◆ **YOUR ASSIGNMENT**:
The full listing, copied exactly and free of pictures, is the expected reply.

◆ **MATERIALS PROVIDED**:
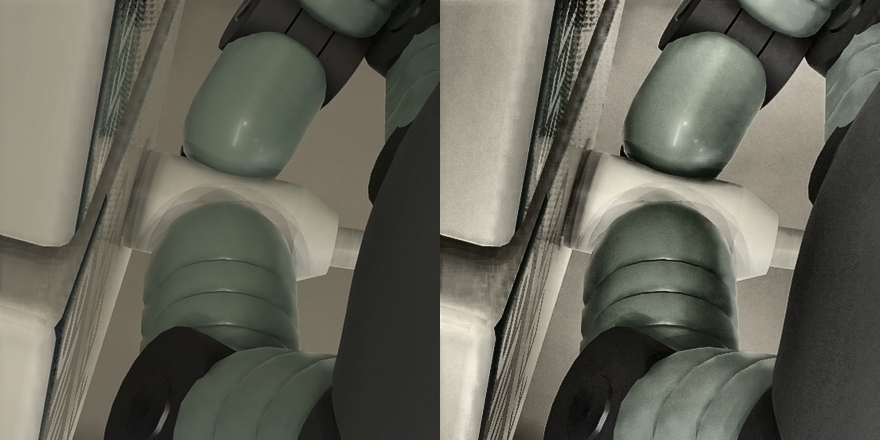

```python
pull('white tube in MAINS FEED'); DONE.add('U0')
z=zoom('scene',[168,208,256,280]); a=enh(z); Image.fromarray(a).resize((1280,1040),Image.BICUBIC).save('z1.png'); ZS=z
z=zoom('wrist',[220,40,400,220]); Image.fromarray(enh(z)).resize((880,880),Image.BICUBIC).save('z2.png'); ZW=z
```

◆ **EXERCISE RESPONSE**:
```python
pull('white tube in MAINS FEED'); DONE.add('U0')
z=zoom('scene',[168,208,256,280]); a=enh(z); Image.fromarray(a).resize((1280,1040),Image.BICUBIC).save('z1.png'); ZS=z
z=zoom('wrist',[220,40,400,220]); Image.fromarray(enh(z)).resize((880,880),Image.BICUBIC).save('z2.png'); ZW=z
```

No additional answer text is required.